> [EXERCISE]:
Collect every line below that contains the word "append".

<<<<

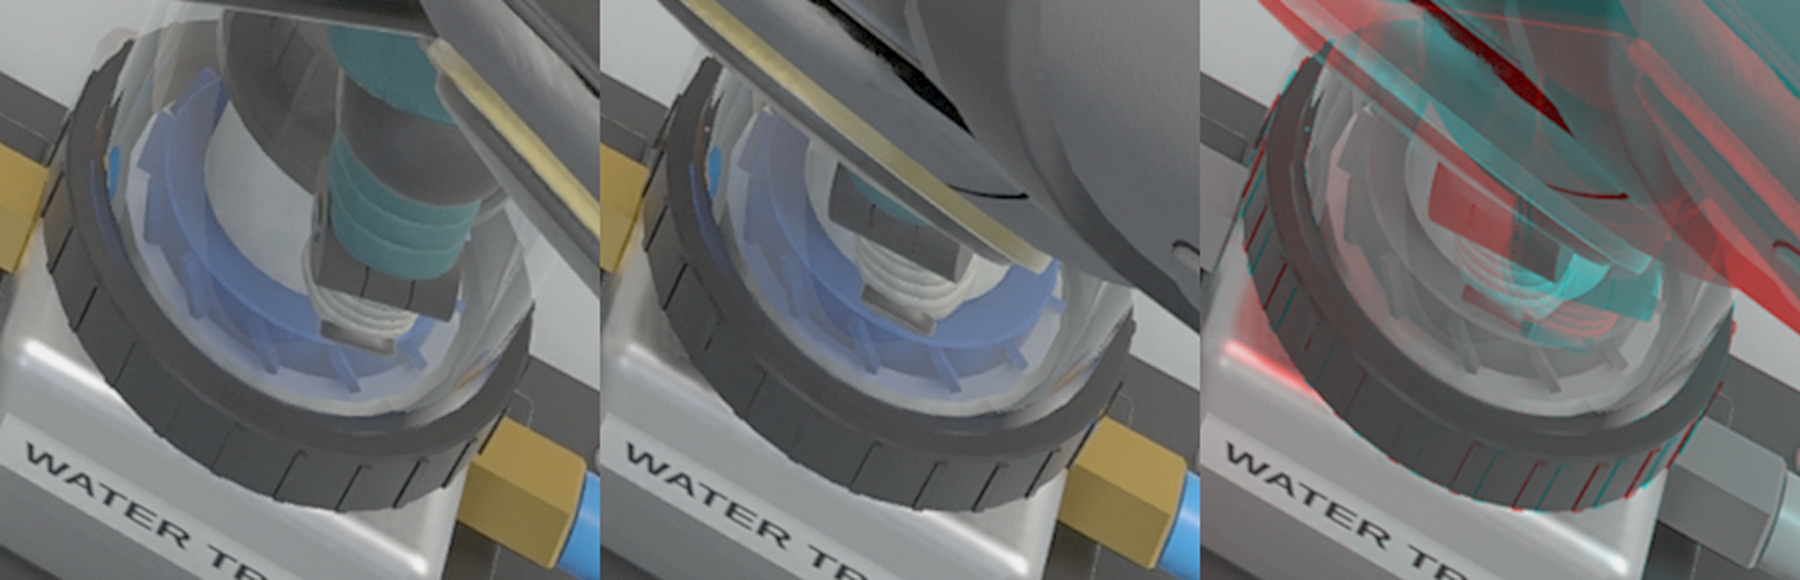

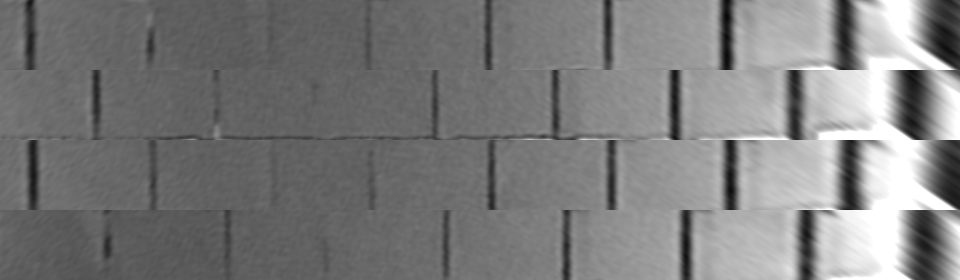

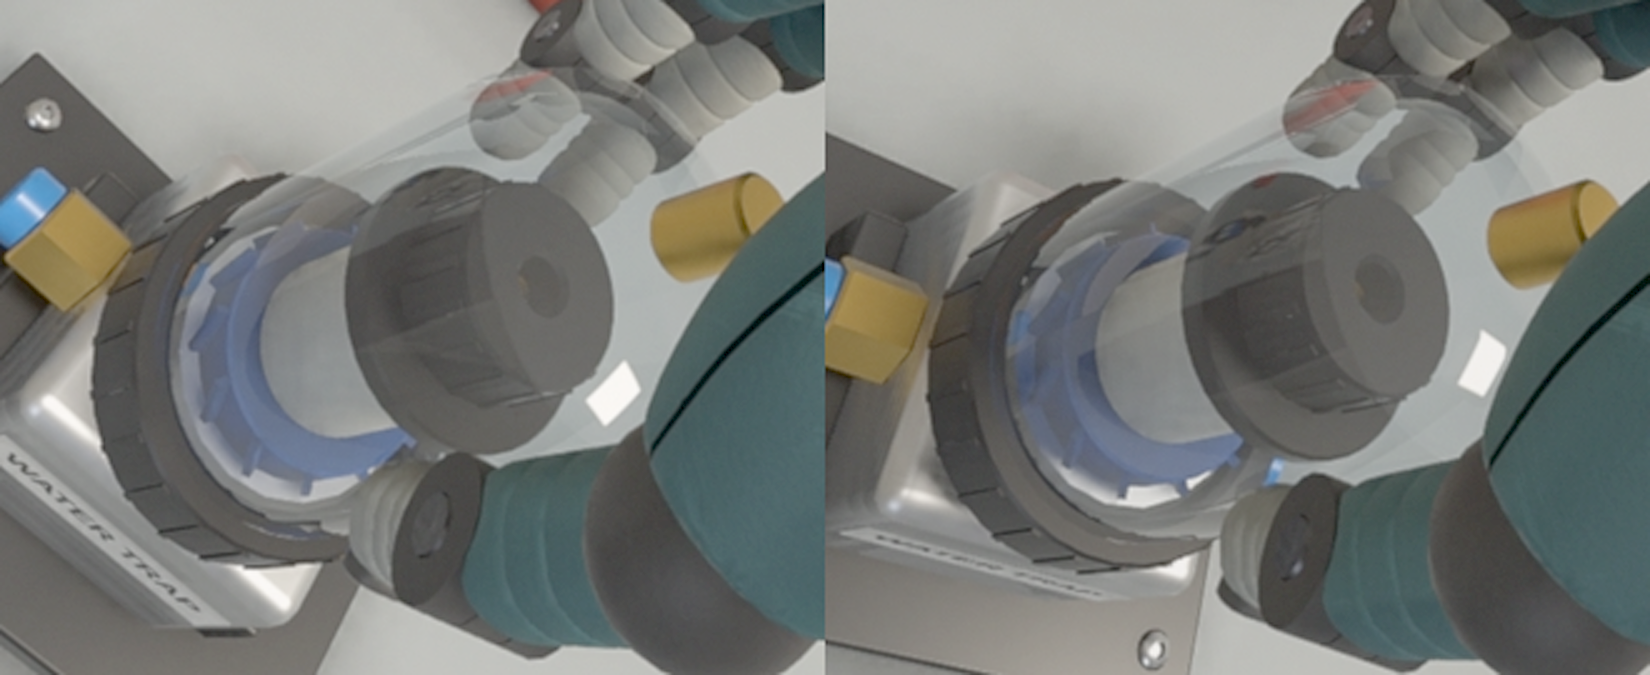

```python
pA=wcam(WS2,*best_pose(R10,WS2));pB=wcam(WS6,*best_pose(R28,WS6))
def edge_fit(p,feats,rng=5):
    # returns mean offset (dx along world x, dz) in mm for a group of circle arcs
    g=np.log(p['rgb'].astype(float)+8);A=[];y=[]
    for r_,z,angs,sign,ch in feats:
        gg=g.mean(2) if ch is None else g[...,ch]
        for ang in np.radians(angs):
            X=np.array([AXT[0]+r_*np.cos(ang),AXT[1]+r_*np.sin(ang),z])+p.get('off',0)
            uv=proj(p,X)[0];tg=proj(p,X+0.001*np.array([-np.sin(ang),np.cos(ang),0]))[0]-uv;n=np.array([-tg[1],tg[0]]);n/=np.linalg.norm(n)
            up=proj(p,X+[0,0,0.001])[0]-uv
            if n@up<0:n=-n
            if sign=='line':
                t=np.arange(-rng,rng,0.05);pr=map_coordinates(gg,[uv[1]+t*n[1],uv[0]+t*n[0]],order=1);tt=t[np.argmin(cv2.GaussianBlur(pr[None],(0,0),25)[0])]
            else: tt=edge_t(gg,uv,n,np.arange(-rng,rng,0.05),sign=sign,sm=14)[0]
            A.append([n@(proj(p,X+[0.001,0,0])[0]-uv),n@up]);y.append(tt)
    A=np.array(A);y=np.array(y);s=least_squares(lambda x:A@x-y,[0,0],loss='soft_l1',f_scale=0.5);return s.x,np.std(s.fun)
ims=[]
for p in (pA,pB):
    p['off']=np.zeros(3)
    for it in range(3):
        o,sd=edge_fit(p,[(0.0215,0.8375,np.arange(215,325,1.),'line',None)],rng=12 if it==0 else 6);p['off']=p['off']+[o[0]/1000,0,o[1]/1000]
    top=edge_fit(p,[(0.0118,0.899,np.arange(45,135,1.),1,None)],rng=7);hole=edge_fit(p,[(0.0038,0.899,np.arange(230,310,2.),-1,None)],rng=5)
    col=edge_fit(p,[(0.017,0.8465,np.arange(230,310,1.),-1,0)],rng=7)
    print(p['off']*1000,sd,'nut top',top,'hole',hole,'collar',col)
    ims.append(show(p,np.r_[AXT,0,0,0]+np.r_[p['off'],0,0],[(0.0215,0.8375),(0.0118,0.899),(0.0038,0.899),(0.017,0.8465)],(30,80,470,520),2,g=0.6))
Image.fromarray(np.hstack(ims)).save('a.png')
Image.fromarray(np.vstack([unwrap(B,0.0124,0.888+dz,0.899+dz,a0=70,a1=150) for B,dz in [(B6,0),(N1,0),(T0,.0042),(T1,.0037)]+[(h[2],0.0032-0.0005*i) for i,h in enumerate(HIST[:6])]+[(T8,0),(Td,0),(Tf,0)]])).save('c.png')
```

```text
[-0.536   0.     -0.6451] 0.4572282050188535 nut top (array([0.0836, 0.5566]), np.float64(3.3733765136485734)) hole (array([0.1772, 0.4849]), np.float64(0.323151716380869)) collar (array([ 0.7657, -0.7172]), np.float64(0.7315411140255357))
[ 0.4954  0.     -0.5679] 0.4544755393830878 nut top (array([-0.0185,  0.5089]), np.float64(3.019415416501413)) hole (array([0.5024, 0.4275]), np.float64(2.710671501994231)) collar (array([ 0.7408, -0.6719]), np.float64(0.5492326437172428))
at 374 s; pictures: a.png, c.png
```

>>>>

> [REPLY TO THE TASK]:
            A.append([n@(proj(p,X+[0.001,0,0])[0]-uv),n@up]);y.append(tt)
    ims.append(show(p,np.r_[AXT,0,0,0]+np.r_[p['off'],0,0],[(0.0215,0.8375),(0.0118,0.899),(0.0038,0.899),(0.017,0.8465)],(30,80,470,520),2,g=0.6))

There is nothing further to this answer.